К специфическим литературным чертам аптечного топоса можно отнести запах, чистоту, ящички, скляночки, ряды полок или шкафы с банками. Этот мотив не стоит недооценивать: аптека выступает своего рода каталогом природы и человеческих вариаций на ее темы. Аптекарь оказывается в роли хозяина всего мира, что и обнаруживается в специфическом отношения к нему и его аптечному царству. Аптекарь — это еще и хранитель, страж. Это ярко описано в «Сыне аптекаря» Кисиной, где аптекарь является коллекционером своих страшных «препаратов». Интересно и точно сопряжены темы музея и аптеки в стихотворении В. Ходасевича с примечательным названием «Хранилище». Любопытный коррелят человека и аптеки дает поэтическая дилогия Г. Сапгира «Славянский шкаф», где человек-шкаф в многомерности своей «шкафности» вбирает в свое нутро и аптеку. Музой Сапгира, по-видимому, могла быть «Венера с выдвижными ящиками» С. Дали. Аптека не случайно оказывается ближайшей родственницей Кунсткамеры. Разница между ними состоит лишь в том, что Кунсткамера — это музей, застывшая пространственно-временная структура, а аптека — музей, с одной стороны, действующий, в котором можно что-то купить, а с другой — сохраняющий стереотипы «музейного поведения» с его своеобразным террором (Б. Гройс).
Эта культурологема обнаружила себя и в истории русского аптечного дела (300-летие которого, между прочим, отмечалось в 1881 году, а про 400-летие самые здоровые люди планеты, конечно, забыли). Изначально аптеки почитались магазинами странных, заморских, экзотических товаров: «В первые годы на аптеку смотрели как на складочное место, в котором можно найти все редкостное и иностранное, все, чего нет в обыкновенной торговле…» (Я. А. Чистович) — аптека выступала как «склад-клад». В аптеку обращались за тем, что нигде больше нельзя было достать, например за скипидаром для окраски днища корабля или сулемой для фейерверков. В польско-украинских аптеках традиционно продавались сладости (Н. Ф. Бенюх). Особость аптеки и аптечного локуса высвечивается и в таких деталях, как разрешение помещать на вывеске государственный герб, обычные магазины этим правом не обладали.
Эту же тенденцию поддерживает такое оригинальное явление, как декорирование аптеки под аптеку. Залы для посетителей специально украшали мрамором и золотой лепниной (что в голову владельцам мясных или бакалейных лавок даже не приходило), обставляли, добиваясь более выразительного изображения аптечного топоса: зеркальные шкафы, вычурные штангласы для медикаментов, большие сосуды с цветными жидкостями (так называемые «аптечные шары») и т. д.

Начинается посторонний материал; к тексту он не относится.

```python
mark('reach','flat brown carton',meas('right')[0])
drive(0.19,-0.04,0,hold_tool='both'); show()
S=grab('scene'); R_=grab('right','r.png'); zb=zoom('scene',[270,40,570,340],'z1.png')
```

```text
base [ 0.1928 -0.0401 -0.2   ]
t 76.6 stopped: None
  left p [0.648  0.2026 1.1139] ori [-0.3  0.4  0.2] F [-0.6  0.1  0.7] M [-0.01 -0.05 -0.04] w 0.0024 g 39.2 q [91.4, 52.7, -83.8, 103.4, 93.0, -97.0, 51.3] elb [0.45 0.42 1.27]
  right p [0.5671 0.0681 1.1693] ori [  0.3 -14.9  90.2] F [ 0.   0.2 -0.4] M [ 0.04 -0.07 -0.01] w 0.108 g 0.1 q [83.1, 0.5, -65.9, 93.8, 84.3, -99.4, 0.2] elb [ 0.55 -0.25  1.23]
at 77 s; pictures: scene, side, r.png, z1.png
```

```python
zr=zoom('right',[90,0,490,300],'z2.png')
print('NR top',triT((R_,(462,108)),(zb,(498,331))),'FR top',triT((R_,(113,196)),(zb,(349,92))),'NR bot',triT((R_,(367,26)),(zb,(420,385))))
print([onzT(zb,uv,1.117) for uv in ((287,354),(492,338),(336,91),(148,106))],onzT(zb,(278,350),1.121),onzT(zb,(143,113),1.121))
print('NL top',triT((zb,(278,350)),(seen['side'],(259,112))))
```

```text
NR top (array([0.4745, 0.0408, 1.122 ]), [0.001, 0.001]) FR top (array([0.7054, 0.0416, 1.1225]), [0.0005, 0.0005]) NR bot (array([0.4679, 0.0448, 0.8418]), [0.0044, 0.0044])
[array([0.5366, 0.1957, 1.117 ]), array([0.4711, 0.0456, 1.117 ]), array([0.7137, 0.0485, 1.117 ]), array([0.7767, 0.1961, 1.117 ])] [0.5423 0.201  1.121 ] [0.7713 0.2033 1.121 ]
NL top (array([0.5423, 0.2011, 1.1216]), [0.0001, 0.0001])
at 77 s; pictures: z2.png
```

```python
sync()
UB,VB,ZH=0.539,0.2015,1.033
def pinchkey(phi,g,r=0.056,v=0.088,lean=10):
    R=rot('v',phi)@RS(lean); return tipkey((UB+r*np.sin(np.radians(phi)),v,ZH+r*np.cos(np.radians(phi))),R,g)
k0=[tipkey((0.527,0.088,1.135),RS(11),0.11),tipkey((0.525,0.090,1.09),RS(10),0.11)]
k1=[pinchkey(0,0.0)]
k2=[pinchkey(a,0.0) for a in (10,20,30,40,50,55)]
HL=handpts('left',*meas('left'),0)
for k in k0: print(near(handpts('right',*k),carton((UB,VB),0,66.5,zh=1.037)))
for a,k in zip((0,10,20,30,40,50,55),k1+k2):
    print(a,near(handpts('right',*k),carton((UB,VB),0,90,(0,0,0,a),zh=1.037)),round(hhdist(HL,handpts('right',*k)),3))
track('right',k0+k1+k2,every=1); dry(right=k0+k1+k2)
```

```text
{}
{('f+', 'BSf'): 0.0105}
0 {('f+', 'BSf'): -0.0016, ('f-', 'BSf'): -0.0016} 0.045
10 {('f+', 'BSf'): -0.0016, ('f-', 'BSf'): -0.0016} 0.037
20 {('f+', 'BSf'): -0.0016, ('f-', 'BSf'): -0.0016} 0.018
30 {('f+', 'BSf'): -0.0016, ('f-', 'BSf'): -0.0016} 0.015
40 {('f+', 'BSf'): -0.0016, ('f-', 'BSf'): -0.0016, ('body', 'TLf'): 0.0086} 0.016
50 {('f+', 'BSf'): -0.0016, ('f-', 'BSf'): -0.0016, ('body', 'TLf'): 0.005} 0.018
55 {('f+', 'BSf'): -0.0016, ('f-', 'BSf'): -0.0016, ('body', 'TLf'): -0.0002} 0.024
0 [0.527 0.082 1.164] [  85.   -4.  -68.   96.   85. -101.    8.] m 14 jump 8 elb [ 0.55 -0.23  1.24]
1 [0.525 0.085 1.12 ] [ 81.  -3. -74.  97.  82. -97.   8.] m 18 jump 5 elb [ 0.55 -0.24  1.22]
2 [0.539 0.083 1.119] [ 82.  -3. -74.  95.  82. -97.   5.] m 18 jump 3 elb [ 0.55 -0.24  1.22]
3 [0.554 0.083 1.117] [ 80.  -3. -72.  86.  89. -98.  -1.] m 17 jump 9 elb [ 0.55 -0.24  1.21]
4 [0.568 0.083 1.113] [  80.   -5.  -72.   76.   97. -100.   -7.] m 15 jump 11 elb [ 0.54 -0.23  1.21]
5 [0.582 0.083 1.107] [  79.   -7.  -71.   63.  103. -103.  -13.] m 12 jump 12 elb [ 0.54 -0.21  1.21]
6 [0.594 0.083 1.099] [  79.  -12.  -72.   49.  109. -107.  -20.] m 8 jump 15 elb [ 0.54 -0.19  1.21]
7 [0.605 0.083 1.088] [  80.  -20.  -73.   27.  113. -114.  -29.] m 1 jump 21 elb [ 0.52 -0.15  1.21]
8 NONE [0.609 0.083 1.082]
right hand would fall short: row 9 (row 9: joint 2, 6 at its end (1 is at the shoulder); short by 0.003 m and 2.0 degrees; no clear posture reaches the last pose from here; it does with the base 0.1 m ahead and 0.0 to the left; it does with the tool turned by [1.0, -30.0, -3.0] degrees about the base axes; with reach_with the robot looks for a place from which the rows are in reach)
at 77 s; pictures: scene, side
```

В стихотворении Ю. Одарченко «Стоят в аптеке два шара…» поэт, что примечательно уже само по себе, устраивает антиаптечный бунт, разрушая символы парижской аптеки — стеклянные шары.
«Нутряное» пространство человека, будучи «выставленным» на всеобщее обозрение, т. е. вывернутым в пространство культуры, — это, конечно, необычное зрелище, перформанс, привлекающий и отталкивающий (ср. недавнюю нашумевшую патологоанатомическую выставку в Германии). Особенно примечательно в настоящем контексте появление темы мумификации (например, в рассказе Кисиной «Литовская ручка» или в «Странствующем „Странно“» С. Кржижановского). Это и есть «анатомический театр», язык предельно точен в таком именовании, в презентации анатомии как театра.
Выворачивание «нутряного» наружу, инверсия внутреннего и внешнего подверстываются к аптечной топике в четвертой главе «Египетской марки» О. Э. Мандельштама — в пассаже про аптеку и аптечный телефон из скарлатинового дерева, от которого обесцвечивается голос:
Однако он звонил из аптеки… С таким же успехом он бы позвонить к Прозерпине или к Персефоне, куда телефон еще не проведен.
Аптечные телефоны делаются из самого лучшего скарлатинового дерева. Скарлатиновое дерево растет в клистирной роще и пахнет чернилом.
Не говорите по телефону из петербургских аптек: трубка шелушится и голос обесцвечивается. Помните, что к Прозерпине и Персефоне телефон еще не проведен.
Разговор по телефону из аптеки оказывается трансляцией своих, так сказать, отчуждаемых внутренностей вовне, разновидностью театрально-кишечного эксгибиционизма. Потому понятен страх Парнока перед требухой, уравниваемый со страхом перед толпой, вызывающей у него тошноту: «„Они воняют кишечными пузырями“, — подумал Парнок, и почему-то ему вспомнилось страшное слово „требуха“».